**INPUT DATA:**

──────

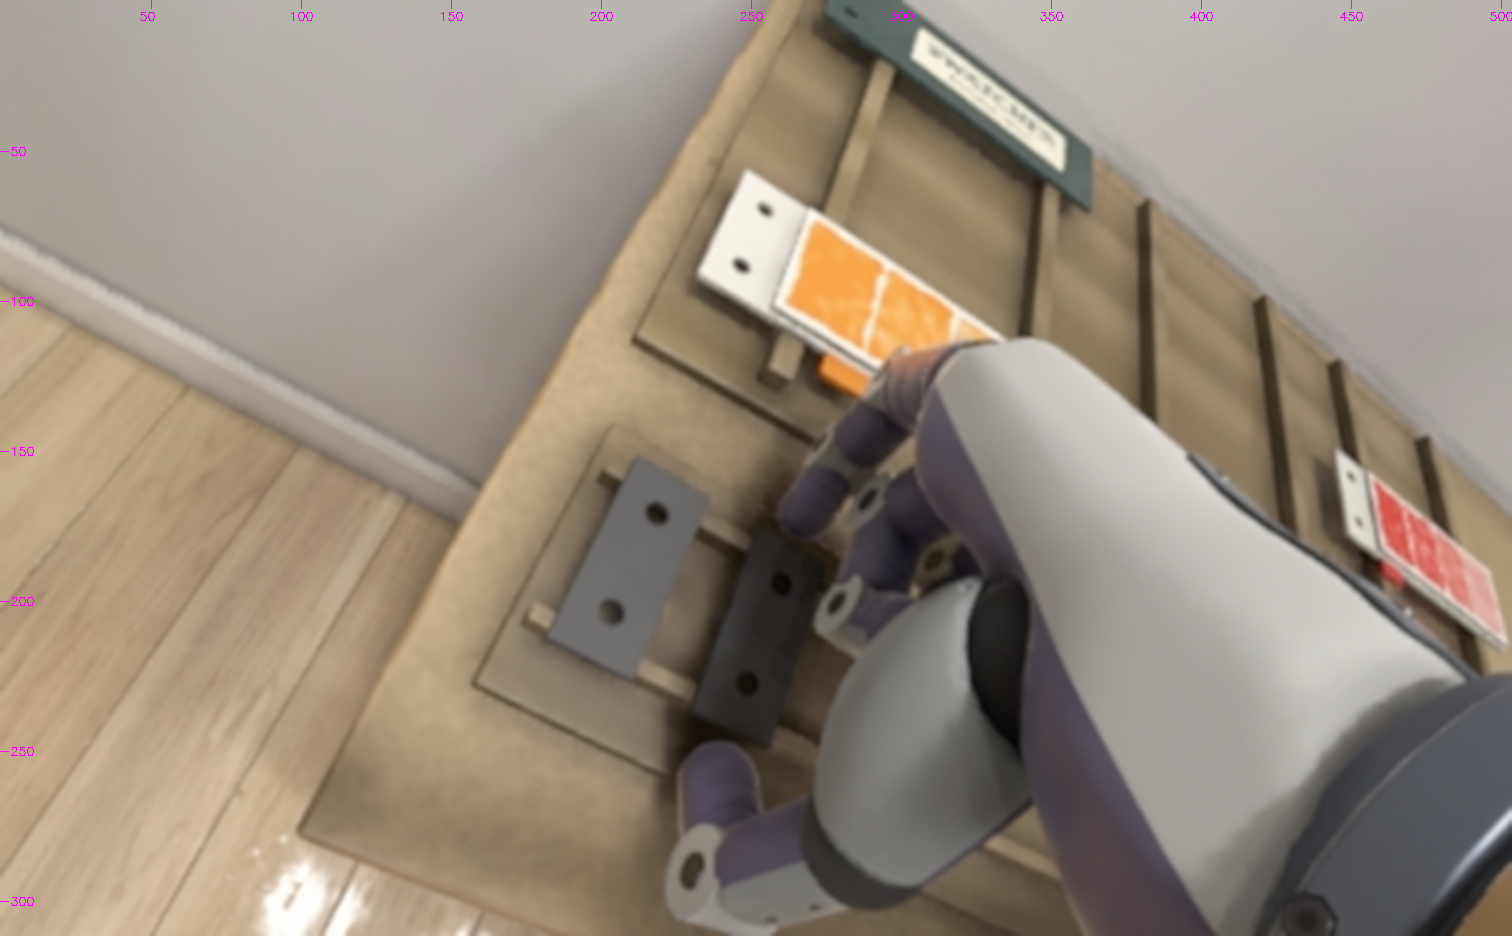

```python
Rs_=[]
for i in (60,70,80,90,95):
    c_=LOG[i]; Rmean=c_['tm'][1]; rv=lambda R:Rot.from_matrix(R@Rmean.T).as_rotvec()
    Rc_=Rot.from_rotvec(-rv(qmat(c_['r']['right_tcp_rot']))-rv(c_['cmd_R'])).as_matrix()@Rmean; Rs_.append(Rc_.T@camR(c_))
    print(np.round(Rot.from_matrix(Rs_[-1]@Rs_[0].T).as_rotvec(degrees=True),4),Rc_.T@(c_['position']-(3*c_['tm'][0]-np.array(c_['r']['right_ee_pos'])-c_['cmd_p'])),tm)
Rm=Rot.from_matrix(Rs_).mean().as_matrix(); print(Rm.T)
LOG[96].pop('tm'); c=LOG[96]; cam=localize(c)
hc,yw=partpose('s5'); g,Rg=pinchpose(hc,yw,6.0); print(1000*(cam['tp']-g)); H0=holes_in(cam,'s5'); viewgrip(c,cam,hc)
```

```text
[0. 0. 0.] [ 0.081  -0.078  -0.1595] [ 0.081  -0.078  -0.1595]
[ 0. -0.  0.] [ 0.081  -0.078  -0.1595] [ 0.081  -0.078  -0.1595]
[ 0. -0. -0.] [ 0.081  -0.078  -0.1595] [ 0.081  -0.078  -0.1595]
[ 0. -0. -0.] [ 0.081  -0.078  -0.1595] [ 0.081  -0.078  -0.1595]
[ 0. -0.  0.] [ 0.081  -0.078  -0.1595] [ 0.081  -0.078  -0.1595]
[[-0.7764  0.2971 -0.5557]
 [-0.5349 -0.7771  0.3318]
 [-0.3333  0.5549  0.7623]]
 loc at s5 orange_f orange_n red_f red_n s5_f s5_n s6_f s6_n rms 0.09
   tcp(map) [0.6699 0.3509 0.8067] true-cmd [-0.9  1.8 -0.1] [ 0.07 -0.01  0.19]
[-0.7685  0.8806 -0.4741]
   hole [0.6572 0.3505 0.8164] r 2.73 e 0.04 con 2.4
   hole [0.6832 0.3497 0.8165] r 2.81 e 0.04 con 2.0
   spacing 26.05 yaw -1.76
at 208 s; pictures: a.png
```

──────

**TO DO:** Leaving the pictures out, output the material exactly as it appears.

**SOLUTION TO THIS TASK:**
```python
Rs_=[]
for i in (60,70,80,90,95):
    c_=LOG[i]; Rmean=c_['tm'][1]; rv=lambda R:Rot.from_matrix(R@Rmean.T).as_rotvec()
    Rc_=Rot.from_rotvec(-rv(qmat(c_['r']['right_tcp_rot']))-rv(c_['cmd_R'])).as_matrix()@Rmean; Rs_.append(Rc_.T@camR(c_))
    print(np.round(Rot.from_matrix(Rs_[-1]@Rs_[0].T).as_rotvec(degrees=True),4),Rc_.T@(c_['position']-(3*c_['tm'][0]-np.array(c_['r']['right_ee_pos'])-c_['cmd_p'])),tm)
Rm=Rot.from_matrix(Rs_).mean().as_matrix(); print(Rm.T)
LOG[96].pop('tm'); c=LOG[96]; cam=localize(c)
hc,yw=partpose('s5'); g,Rg=pinchpose(hc,yw,6.0); print(1000*(cam['tp']-g)); H0=holes_in(cam,'s5'); viewgrip(c,cam,hc)
```

```text
[0. 0. 0.] [ 0.081  -0.078  -0.1595] [ 0.081  -0.078  -0.1595]
[ 0. -0.  0.] [ 0.081  -0.078  -0.1595] [ 0.081  -0.078  -0.1595]
[ 0. -0. -0.] [ 0.081  -0.078  -0.1595] [ 0.081  -0.078  -0.1595]
[ 0. -0. -0.] [ 0.081  -0.078  -0.1595] [ 0.081  -0.078  -0.1595]
[ 0. -0.  0.] [ 0.081  -0.078  -0.1595] [ 0.081  -0.078  -0.1595]
[[-0.7764  0.2971 -0.5557]
 [-0.5349 -0.7771  0.3318]
 [-0.3333  0.5549  0.7623]]
 loc at s5 orange_f orange_n red_f red_n s5_f s5_n s6_f s6_n rms 0.09
   tcp(map) [0.6699 0.3509 0.8067] true-cmd [-0.9  1.8 -0.1] [ 0.07 -0.01  0.19]
[-0.7685  0.8806 -0.4741]
   hole [0.6572 0.3505 0.8164] r 2.73 e 0.04 con 2.4
   hole [0.6832 0.3497 0.8165] r 2.81 e 0.04 con 2.0
   spacing 26.05 yaw -1.76
at 208 s; pictures: a.png
```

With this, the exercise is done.